Вальтер Моэрс - Румо и чудеса в темноте. Книга II
– Чёрт, нам нужна огромная крыша, чтобы закрыть эту уродливую дыру.
Никто не говорил, никто не двигался, никто не соглашался и не аплодировал – это были не совсем те слова, которые все ждали, которые соответствовали перенесённой боли и потерям и могли быть внесены в анналы города. Но вольпертингеры знали, что это были правильные слова. Так что они стали расходиться, а мастеровые города уже прикидывали из каких материалов можно сделать крышу.
– Я что-то не то сказал? – спросил бургомистр.
– Нет, – сказал кто-то, стоящий возле него. – Вы попали прямо в точку, забили гвоздь прямо в голову.
Это был Волцотан Смайк, стоящий рядом с доктором Оцтафаном Колибрилом.
Бургомистр задумался – про гвоздь и голову это может быть намёк на вмятину на его голове? Но затем он отбросил эти мысли. Он же на службе. В Вольпертинге чужие – это новая и сверхактуальная политическая ситуация. До сих пор ни один чужак не допускался в Вольпертинг. Но он не мог их просто так вытолкать за ворота, в конце концов, они помогли с освобождением. Они вернули жизнь Рале. Сейчас от него требовалось гостеприимство. Ух, вторая ситуация за последние несколько минут, требующая искусно сформулированной речи.
– Для нас было бы радостью предоставить место в нашем городе дружественно настроенным путникам, – сказал, наконец, Йодлер-с-гор. Уффф! Хорошо, что он вспомнил традиционную фразу Атлантического союза путешественников. Он просто заменил "костёр" на "город".
– О! – ответил Смайк. – Мы благодарны за предоставленное гостеприимство…
– …и клянёмся, – торжественно продолжил доктор Оцтафан Колибрил, – не преступать границ дозволенного.
Бургомистр с облегчением вздохнул. Но что он должен делать с другими чужаками, теми, из подземного мира? Бургомистр озабоченно посмотрел на них.
Укобах и Рибезел стояли в последних лучах уходящего солнца.
– Этим воздухом можно дышать, – сказал Укобах. – Если он и отравлен, то это яд скрытого действия.
– Солнце, кажется, не сжигает нас, – сказал Рибезел, всё ещё защищаясь руками от его лучей. – И мы не расплавляемся или ещё что-то там.
– Подождите до завтрашнего полудня, – усмехнулся стоящий рядом с ними Урс. – Вот тогда оно будет светить по-настоящему.
– Солнечный свет имеет различную силу? – удивился Укобах.
– Сейчас солнце садится и тогда оно совсем не светит,- сказал Урс. – Будет холодно. И темно. Где вы будете ночевать?
Укобах пожал плечами.
– Об этом мы ещё не думали, – ответил Рибезел.

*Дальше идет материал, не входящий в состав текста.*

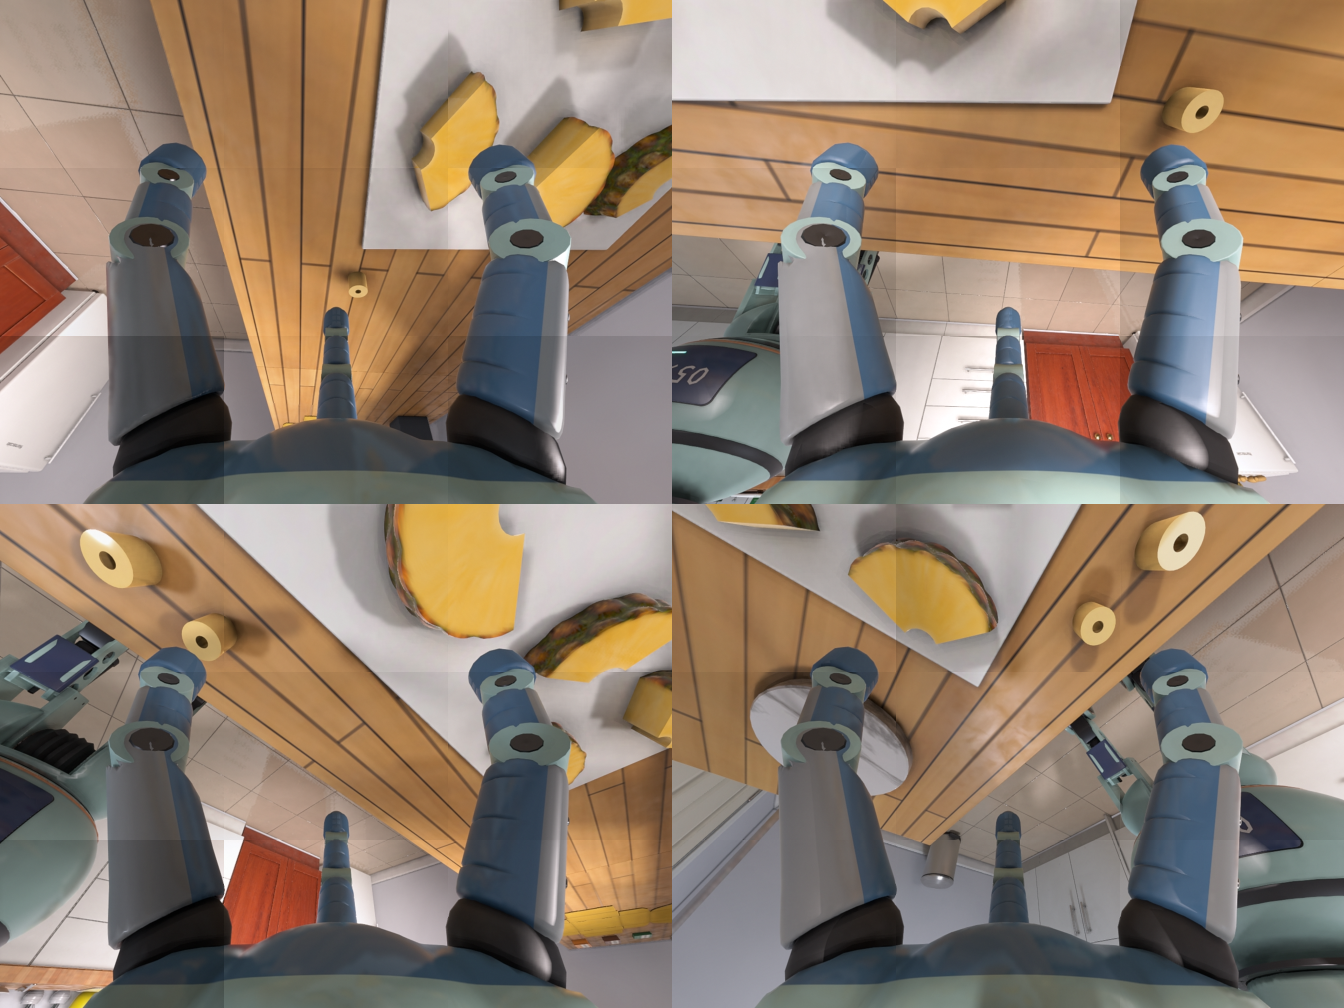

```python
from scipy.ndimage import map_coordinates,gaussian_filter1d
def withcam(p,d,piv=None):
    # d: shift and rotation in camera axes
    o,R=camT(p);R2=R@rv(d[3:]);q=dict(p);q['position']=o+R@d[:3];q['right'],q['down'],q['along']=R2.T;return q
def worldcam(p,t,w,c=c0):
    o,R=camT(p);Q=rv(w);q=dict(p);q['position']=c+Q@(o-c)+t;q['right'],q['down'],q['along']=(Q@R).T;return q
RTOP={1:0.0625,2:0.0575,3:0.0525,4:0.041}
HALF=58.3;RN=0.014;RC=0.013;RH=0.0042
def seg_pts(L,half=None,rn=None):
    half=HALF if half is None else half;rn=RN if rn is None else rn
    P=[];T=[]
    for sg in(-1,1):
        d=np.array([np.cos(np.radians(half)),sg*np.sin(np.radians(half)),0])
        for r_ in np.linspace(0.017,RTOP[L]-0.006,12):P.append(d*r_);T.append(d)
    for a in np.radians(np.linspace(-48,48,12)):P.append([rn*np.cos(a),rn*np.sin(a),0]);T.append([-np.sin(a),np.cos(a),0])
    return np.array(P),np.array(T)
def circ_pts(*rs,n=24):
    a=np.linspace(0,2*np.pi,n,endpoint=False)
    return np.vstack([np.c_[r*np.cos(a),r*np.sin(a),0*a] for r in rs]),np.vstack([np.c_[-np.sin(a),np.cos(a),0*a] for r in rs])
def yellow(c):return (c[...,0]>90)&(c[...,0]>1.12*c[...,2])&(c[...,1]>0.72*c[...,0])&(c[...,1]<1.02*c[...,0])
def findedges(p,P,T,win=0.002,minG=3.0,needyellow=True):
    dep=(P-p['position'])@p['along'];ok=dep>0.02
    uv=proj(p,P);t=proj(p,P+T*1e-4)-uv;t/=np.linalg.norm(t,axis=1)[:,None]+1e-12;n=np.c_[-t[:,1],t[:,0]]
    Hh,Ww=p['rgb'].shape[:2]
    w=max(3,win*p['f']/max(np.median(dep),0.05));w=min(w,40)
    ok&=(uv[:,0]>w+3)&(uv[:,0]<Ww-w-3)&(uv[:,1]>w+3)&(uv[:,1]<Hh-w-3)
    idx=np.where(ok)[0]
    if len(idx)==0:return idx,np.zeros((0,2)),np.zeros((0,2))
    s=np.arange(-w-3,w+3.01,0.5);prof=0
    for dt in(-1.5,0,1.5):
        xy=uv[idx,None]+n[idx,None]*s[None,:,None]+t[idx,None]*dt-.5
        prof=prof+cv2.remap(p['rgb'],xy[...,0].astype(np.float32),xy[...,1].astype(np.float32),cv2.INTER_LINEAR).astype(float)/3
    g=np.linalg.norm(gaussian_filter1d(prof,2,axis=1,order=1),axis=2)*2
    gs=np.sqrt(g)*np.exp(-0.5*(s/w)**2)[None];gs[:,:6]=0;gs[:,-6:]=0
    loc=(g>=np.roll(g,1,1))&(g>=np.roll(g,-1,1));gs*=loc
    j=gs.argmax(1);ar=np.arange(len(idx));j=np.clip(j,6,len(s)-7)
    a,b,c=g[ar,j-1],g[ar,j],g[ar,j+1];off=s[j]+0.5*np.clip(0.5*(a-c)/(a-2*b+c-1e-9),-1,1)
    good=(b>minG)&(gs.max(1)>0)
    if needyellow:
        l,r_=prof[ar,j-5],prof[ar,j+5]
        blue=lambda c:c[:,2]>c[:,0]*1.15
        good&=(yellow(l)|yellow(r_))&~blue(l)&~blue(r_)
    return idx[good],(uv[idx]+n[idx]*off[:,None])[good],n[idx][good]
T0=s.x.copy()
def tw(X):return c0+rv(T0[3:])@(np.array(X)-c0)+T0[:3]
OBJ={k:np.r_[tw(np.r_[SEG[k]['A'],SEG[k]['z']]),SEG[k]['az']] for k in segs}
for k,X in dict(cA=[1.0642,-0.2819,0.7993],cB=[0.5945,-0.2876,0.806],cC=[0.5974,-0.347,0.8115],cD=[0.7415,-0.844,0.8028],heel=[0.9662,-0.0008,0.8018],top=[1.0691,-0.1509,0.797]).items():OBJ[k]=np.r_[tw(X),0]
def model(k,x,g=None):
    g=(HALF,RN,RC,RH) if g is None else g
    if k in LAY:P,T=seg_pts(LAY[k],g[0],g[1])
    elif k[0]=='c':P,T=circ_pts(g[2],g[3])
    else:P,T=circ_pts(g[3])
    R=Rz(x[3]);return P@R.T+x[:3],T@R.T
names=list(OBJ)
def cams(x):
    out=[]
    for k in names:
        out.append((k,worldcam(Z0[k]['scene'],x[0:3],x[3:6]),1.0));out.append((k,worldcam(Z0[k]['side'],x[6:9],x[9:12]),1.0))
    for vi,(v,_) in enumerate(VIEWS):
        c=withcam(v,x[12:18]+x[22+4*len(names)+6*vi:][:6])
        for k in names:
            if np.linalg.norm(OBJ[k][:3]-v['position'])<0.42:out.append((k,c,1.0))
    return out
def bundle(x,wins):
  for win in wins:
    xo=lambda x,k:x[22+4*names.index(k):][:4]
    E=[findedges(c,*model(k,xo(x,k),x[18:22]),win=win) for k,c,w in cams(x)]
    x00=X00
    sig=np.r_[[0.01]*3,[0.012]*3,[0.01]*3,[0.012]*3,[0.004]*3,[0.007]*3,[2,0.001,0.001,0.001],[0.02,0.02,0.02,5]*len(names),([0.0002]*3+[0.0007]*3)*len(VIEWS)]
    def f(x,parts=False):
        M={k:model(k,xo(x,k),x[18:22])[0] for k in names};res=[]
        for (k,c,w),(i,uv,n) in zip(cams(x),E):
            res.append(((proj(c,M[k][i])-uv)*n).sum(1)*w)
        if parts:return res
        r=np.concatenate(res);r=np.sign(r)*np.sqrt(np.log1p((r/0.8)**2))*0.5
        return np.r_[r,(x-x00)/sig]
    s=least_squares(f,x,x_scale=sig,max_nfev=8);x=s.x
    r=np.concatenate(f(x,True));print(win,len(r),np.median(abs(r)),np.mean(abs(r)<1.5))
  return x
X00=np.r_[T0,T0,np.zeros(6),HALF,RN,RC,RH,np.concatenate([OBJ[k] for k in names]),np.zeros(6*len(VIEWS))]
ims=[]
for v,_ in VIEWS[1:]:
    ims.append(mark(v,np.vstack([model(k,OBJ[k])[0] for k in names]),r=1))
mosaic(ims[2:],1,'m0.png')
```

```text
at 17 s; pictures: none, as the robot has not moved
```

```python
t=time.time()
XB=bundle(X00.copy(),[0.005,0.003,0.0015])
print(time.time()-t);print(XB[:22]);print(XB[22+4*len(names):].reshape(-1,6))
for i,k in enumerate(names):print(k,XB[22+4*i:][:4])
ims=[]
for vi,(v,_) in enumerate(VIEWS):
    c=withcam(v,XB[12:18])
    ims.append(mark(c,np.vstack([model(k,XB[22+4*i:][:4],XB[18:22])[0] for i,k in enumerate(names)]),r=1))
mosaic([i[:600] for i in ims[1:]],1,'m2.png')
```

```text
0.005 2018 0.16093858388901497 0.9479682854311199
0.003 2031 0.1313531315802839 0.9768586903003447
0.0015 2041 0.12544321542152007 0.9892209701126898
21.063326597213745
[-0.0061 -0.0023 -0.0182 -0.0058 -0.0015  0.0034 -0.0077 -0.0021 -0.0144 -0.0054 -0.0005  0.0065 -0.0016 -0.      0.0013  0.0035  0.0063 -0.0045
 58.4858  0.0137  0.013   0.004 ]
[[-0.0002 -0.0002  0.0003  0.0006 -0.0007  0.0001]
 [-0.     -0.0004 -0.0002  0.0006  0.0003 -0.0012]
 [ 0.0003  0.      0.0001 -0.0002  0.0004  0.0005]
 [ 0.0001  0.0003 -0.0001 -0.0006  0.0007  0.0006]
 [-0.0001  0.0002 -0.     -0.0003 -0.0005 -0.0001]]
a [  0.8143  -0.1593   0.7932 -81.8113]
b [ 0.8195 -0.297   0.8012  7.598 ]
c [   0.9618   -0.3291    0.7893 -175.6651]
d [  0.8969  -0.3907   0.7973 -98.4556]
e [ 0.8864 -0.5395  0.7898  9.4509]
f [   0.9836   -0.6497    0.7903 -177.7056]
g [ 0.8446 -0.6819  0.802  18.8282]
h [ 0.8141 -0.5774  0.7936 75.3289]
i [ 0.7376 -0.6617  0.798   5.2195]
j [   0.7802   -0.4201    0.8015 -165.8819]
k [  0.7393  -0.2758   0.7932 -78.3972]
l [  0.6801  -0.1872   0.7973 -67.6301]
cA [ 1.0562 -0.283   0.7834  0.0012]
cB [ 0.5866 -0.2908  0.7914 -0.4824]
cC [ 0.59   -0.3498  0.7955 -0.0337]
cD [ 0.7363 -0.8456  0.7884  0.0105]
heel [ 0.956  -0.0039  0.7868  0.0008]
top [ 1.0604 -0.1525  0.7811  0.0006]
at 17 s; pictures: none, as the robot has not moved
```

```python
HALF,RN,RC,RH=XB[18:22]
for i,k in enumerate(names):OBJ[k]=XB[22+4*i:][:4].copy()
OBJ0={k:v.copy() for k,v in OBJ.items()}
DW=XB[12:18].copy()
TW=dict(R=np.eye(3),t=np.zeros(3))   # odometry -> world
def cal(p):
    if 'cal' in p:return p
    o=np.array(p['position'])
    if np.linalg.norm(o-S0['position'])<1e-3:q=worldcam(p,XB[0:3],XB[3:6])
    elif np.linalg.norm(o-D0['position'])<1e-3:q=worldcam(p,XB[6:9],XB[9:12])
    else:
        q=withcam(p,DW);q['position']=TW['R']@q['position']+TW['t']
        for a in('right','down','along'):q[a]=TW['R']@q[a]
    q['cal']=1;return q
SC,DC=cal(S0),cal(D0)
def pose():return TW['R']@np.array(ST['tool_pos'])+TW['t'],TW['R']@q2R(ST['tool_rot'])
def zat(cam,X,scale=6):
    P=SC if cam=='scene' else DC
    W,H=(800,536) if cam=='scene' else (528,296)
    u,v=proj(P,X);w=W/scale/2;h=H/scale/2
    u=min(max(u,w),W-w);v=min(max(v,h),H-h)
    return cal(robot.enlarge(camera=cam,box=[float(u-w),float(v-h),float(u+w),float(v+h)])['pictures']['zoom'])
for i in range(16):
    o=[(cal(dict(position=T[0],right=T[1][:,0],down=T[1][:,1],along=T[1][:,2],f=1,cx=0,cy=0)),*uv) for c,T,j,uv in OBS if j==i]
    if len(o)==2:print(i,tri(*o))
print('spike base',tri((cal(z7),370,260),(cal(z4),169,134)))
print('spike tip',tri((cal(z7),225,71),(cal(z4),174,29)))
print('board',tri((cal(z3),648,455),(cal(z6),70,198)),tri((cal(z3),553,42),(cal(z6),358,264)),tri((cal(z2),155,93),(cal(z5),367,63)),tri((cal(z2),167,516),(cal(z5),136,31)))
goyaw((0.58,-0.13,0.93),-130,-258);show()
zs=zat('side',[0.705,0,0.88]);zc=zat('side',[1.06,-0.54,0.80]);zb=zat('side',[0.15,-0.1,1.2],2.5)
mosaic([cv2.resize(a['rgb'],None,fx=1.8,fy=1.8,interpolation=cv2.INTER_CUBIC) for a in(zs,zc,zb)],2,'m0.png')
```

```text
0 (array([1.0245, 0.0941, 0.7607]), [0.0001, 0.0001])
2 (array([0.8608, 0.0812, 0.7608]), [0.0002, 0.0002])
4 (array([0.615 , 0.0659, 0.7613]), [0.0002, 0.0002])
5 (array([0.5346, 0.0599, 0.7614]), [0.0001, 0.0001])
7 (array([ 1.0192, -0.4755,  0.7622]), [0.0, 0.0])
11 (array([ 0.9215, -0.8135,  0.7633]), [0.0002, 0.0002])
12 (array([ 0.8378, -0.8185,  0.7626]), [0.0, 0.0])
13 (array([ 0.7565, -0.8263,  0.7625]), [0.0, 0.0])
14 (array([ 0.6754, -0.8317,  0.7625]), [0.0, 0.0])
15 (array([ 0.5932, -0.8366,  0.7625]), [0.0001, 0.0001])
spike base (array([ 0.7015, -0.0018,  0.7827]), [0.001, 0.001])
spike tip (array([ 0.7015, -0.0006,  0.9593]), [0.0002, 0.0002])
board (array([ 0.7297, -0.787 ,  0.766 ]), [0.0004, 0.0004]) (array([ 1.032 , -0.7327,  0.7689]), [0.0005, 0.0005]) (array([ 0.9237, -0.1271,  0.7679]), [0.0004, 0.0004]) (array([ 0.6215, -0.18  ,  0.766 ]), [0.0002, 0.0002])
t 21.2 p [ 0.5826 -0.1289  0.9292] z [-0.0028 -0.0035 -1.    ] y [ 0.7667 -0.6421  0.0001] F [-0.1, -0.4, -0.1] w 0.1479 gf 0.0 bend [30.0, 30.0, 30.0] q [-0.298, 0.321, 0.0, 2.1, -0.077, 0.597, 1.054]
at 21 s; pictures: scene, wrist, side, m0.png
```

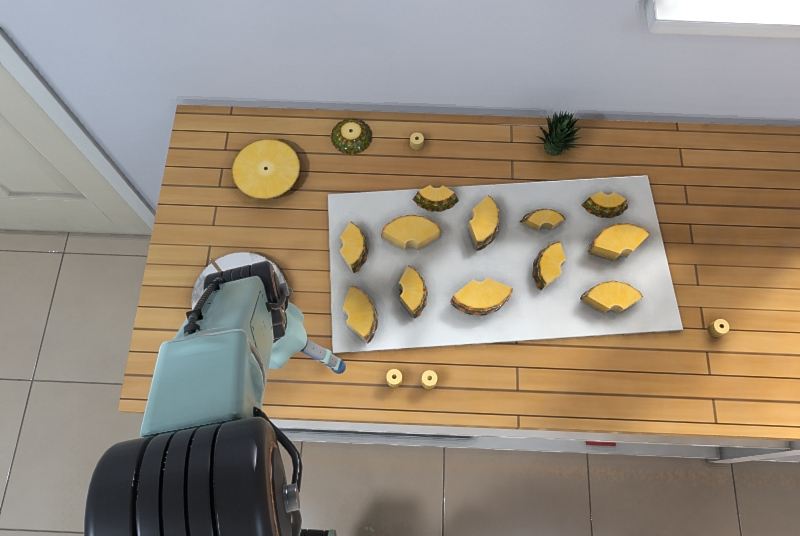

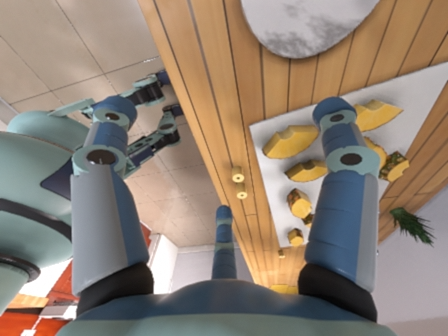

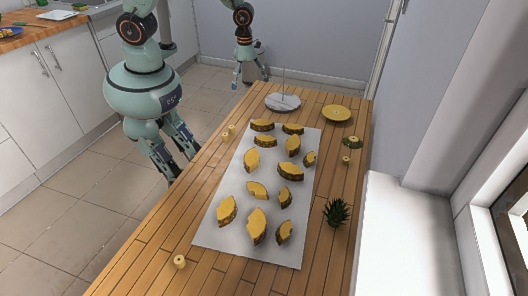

– Тогда идёмте ко мне. Мне кажется, что с сегодняшнего дня в нашем доме в переулке Гота есть одна пустая комната, – и он кивнул головой в сторону Румо и Ралы. Они оба всё ещё, молча, стояли посреди площади.
Город проветривается
– Хочешь проводить меня домой? – спросила, наконец, Рала. – Уже ночь и улицы этого города слывут очень опасными.
– Да, – сказал Румо.
Они, молча, пошли по переулкам. Дома наполнялись жизнью, открывались всюду ставни, зажигались свечи, выбивались одеяла, отовсюду был слышен смех и звон посуды. Вольпертинг проветривался.
Они дошли до дверей дома Ралы. Рала посмотрела на Румо и взяла его за левое предплечье. Она раздвинула там шерсть и оголила безболезненный шрам:
Рала
стояло там. Затем она зашла в дом, оставив дверь открытой.
Румо ещё раз закрыл глаза.
Да, она здесь, серебряная нить. И она вилась через дверь в дом Ралы.
– Иди уже! – сказал Львиный зев.
И Румо неуверенными шагами последовал за Ралой, крепко вцепившись в рукоятку своего меча, будто ища опору.
– Покажи ей шкатулку, – прошептал Львиный зев. – Покажи ей шкатулку из нурненвальдского дуба.
– Да, – сказал Гринцольд. – Она будет в отпаде.
И здесь закрывается ящик с буквой Р.
Он закрывается из-за скромности, так как Рала должна сейчас посвятить Румо в тайну чуда любви.
Поскольку есть чудеса, которые должны происходить только в темноте.